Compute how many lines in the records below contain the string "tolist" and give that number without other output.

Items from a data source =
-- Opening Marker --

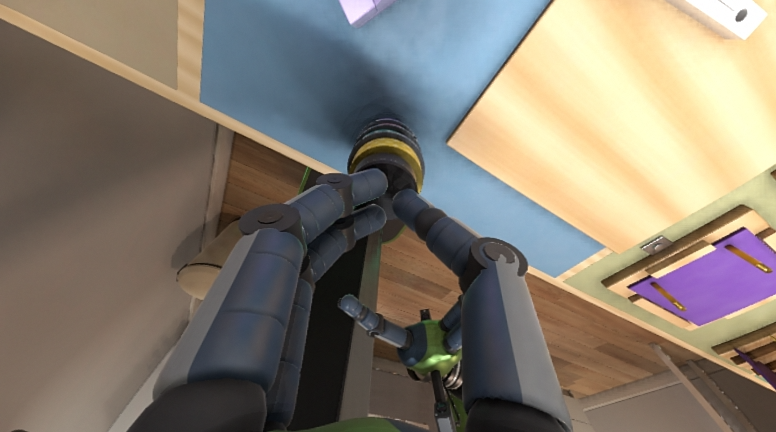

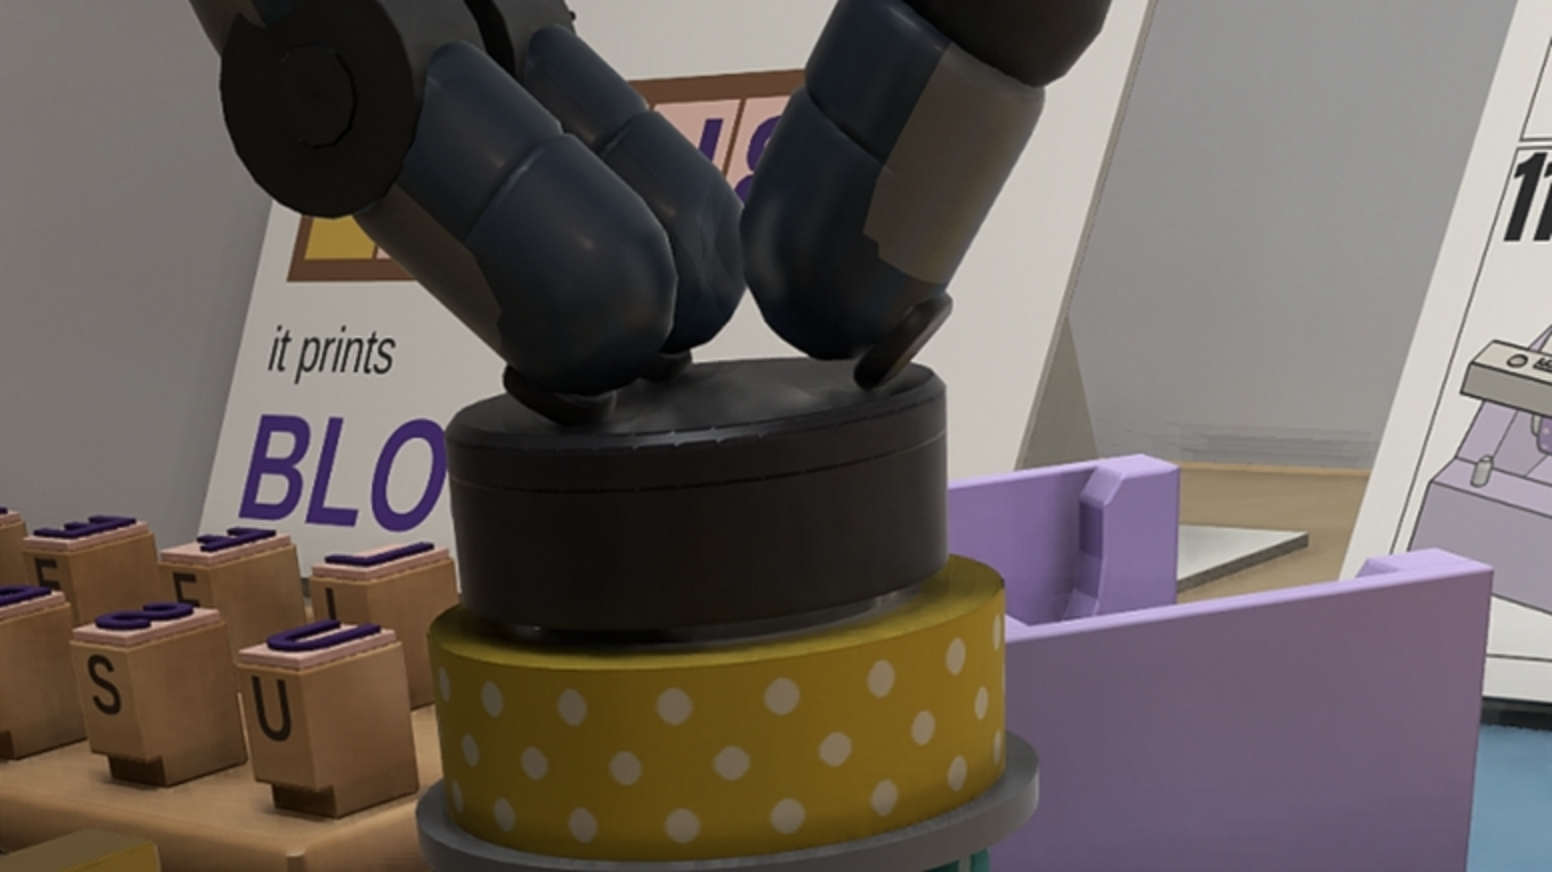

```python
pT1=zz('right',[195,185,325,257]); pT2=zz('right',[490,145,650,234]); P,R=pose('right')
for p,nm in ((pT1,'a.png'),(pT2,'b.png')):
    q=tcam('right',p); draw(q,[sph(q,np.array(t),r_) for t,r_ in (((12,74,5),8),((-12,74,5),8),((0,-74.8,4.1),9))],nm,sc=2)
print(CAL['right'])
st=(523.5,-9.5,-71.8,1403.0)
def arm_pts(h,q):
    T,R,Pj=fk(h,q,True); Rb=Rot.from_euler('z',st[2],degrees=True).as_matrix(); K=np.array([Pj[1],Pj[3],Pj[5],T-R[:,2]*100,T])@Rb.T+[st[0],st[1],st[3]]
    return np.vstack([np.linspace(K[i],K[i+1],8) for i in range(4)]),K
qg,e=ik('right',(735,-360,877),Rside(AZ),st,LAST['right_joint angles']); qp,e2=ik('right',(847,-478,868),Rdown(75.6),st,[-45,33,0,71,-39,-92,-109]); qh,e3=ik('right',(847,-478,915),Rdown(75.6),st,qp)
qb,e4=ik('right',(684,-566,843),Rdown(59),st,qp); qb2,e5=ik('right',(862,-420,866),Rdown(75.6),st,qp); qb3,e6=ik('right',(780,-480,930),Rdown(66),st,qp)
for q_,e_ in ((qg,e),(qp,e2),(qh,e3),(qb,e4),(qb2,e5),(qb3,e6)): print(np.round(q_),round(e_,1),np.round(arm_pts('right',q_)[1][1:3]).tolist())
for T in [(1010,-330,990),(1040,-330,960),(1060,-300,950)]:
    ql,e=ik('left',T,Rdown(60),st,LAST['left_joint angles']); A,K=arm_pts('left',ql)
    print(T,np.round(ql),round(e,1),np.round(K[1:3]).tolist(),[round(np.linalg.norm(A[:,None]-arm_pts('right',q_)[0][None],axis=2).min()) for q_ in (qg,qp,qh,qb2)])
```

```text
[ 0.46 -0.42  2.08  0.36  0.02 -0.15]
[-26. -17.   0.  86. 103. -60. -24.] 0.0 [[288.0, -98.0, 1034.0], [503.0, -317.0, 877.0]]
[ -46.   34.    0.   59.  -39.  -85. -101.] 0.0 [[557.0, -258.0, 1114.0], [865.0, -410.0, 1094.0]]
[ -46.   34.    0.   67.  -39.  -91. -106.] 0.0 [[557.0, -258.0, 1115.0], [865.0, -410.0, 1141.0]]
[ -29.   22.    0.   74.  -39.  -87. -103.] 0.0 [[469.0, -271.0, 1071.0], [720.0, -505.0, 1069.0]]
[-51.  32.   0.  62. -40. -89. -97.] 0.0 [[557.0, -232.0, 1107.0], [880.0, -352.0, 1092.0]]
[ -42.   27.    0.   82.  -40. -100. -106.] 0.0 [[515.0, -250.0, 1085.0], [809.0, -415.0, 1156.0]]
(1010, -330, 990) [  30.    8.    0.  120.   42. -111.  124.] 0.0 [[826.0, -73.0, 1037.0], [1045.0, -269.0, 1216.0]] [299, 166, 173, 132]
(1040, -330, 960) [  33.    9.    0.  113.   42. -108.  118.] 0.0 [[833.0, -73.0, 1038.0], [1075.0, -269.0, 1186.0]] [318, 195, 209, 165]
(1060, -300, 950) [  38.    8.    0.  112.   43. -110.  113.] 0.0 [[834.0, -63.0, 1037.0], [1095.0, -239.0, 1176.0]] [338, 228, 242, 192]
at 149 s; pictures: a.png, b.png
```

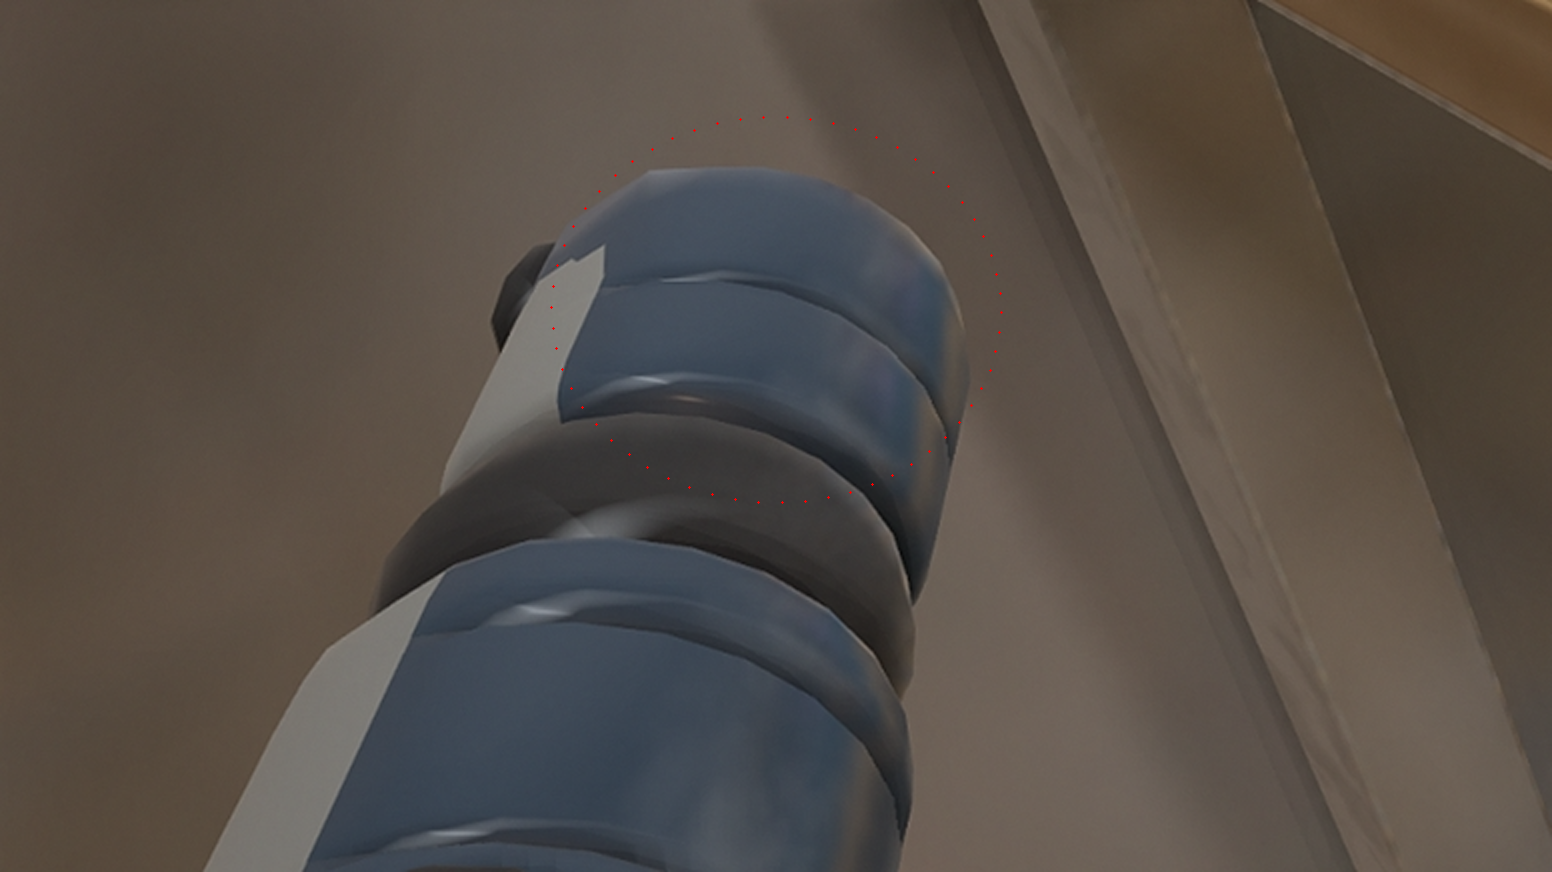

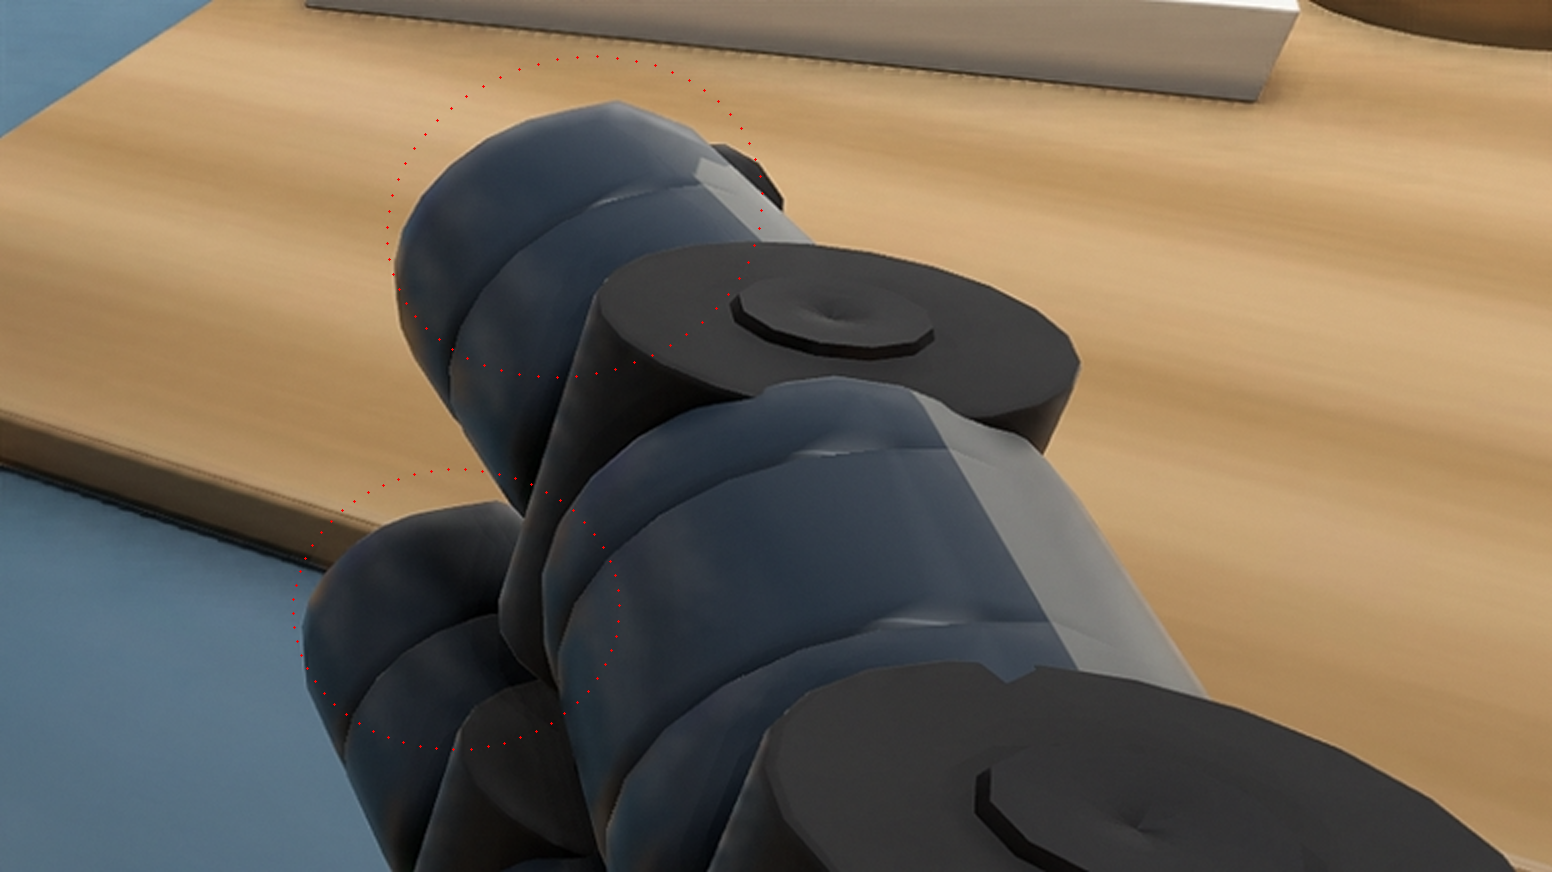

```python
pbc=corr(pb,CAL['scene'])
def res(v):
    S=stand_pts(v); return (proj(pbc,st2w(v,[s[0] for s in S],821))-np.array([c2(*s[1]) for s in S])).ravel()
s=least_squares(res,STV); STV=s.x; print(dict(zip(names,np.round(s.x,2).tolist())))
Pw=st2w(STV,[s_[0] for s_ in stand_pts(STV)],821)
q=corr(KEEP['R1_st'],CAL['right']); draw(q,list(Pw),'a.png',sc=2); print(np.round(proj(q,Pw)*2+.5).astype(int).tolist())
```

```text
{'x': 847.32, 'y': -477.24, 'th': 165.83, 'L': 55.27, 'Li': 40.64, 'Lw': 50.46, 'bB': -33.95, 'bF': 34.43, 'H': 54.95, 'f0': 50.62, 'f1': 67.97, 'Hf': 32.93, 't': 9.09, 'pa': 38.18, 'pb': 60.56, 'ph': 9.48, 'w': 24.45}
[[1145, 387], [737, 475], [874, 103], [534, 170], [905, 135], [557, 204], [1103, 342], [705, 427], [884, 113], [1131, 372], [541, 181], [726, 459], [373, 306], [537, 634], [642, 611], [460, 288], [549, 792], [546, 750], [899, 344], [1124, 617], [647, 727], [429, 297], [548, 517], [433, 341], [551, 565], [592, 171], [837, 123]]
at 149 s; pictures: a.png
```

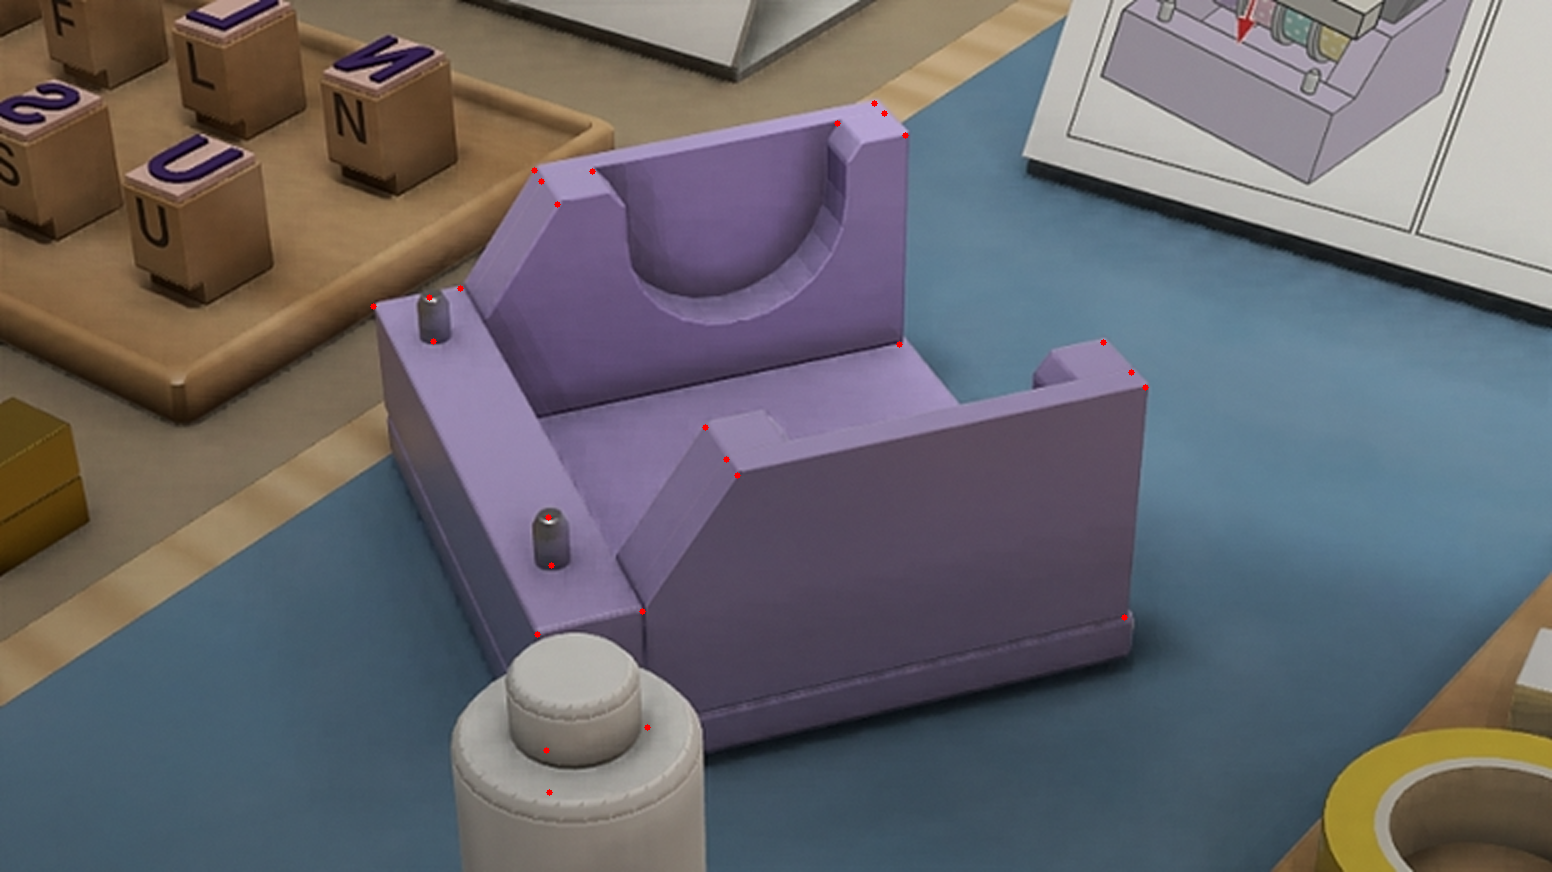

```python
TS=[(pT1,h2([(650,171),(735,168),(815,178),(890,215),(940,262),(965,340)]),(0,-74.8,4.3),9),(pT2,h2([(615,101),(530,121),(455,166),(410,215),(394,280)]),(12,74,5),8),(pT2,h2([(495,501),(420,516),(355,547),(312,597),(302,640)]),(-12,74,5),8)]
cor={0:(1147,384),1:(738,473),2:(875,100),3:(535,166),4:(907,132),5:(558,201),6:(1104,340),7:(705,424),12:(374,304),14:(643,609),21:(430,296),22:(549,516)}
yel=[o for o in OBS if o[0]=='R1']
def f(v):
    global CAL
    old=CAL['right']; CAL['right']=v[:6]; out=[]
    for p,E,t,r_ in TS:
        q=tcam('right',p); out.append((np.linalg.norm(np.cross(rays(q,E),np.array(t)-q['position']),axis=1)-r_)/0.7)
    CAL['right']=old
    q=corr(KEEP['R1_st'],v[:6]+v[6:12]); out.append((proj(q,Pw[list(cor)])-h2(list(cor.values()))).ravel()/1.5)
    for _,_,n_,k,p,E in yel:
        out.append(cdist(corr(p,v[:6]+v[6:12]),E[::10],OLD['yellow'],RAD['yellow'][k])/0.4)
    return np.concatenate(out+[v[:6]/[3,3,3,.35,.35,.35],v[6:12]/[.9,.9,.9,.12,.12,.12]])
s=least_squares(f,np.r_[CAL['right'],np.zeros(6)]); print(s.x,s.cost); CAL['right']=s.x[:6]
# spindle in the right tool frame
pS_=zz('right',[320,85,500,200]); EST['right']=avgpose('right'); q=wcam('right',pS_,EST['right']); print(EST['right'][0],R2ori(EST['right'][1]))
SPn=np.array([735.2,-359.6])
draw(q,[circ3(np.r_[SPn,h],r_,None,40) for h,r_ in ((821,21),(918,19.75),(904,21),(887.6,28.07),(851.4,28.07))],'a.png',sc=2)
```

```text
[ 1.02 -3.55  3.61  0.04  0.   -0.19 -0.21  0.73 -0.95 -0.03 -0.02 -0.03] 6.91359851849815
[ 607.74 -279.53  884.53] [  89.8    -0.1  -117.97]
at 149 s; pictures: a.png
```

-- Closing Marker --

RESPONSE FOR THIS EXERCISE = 4